In Pakistan Sharif has to contend with an aggressive military which has a habit of seizing power for itself if it feels things are not going well for the country and a restive parliamentary opposition outraged over what it sees as India’s violation of its territorial integrity.
Army Chief Raheel Sharif is far more popular in the country than his political namesake and does not want to see that reputation tarnished by inaction. Finally, fundamentalist Islamic elements are generating pressure for more far-reaching reprisals.
Modi is not entirely immune from pressure either. His Hindu nationalist Bharatiya Janata Party (BJP) is delighted with the strikes across the LoC after what it sees as India’s failure to respond to constant provocations, and Pakistan’s failure to deal with militant elements on its soil.
For the right wing of the party, the crisis is a godsend, silencing liberal voices who seek a political settlement of the Kashmir question and moving closer to what so many of them have demanded for decades – a military solution.
It is to be hoped that level heads will prevail. New Delhi needs to be reminded that the latest tensions boiled over mainly as a result of its own brutal crackdowns in Indian-administered Kashmir and it now needs to deal with the unrest there in a more measured way.

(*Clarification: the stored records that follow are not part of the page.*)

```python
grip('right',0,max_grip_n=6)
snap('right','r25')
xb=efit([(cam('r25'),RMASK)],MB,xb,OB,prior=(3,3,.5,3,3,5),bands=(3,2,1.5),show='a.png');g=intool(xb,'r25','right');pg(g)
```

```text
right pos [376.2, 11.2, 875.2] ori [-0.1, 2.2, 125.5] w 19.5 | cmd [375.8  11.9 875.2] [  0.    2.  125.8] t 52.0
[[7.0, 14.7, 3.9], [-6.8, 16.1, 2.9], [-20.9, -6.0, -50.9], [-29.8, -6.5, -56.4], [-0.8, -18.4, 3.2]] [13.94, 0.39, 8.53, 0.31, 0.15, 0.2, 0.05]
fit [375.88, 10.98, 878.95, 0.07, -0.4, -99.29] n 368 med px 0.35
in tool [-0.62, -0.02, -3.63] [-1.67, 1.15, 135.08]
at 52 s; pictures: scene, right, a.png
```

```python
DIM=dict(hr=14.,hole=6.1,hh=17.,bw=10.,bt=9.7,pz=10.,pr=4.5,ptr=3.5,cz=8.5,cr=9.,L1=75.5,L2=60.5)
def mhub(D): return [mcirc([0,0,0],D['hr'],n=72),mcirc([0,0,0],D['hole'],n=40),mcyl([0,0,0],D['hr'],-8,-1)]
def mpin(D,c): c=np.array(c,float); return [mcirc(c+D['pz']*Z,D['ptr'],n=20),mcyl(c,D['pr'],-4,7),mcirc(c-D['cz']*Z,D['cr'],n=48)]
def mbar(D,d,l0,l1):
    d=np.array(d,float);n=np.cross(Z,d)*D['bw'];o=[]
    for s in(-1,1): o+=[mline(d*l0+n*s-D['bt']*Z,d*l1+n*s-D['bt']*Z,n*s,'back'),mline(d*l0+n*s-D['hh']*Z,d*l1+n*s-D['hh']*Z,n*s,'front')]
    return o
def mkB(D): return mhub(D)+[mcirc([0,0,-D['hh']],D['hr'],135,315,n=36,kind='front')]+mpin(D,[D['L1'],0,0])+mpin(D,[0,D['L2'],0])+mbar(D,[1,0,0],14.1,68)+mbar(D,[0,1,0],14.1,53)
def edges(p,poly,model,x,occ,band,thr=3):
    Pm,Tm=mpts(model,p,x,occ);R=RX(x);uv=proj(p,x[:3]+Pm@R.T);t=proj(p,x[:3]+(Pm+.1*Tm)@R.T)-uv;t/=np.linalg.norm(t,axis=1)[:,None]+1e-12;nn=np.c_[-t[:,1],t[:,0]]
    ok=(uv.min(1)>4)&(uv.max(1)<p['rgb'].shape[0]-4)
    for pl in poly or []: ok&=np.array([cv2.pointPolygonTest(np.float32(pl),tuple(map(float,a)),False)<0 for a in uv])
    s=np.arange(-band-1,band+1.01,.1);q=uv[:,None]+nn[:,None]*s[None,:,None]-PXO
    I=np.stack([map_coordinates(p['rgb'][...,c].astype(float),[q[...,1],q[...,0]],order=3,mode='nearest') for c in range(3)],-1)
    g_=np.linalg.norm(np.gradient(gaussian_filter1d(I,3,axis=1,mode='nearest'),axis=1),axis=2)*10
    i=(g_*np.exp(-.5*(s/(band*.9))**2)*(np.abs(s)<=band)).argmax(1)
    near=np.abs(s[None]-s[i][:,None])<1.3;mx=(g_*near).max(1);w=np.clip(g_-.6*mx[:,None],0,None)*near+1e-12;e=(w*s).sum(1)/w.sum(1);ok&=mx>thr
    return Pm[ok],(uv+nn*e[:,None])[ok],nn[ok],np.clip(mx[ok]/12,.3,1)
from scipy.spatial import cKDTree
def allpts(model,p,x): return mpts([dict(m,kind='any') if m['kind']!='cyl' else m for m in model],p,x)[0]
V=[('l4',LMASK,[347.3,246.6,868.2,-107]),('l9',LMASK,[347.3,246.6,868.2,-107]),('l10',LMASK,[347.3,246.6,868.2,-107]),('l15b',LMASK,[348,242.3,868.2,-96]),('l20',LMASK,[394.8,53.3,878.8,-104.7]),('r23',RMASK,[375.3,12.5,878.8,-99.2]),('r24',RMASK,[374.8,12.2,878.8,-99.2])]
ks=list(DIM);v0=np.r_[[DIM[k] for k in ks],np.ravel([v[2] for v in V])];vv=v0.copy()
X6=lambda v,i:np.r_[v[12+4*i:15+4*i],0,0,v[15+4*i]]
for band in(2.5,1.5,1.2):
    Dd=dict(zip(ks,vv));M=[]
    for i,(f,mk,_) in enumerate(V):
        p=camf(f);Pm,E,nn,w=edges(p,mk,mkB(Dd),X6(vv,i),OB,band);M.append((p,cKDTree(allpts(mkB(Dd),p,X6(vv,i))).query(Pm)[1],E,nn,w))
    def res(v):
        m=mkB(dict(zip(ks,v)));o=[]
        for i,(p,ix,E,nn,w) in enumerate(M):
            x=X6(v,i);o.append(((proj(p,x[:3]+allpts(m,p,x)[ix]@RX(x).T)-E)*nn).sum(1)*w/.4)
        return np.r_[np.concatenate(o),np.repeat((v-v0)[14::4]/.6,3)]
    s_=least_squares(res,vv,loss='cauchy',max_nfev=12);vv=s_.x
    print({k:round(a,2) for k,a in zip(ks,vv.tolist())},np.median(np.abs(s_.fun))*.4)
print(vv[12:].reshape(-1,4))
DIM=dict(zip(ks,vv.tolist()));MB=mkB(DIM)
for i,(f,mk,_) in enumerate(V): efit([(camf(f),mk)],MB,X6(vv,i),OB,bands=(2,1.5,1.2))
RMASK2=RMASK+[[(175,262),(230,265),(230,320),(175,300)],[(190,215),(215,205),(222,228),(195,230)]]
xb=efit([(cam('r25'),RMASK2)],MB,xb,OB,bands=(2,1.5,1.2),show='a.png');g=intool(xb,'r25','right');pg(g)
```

With the United States distracted in the midst of its four-yearly presidential election cycle and with the Middle East still firmly on its plate, early intervention to calm the dispute cannot be guaranteed.
This opens the ominous possibility that China might decide the time is ripe to stir the Kashmir pot, raising the stakes to a point that Washington could no longer ignore.
Modi can avoid this by using some of the political capital he has gained so far to deescalate the situation. The next moves should be at the negotiating table rather than the battlefield.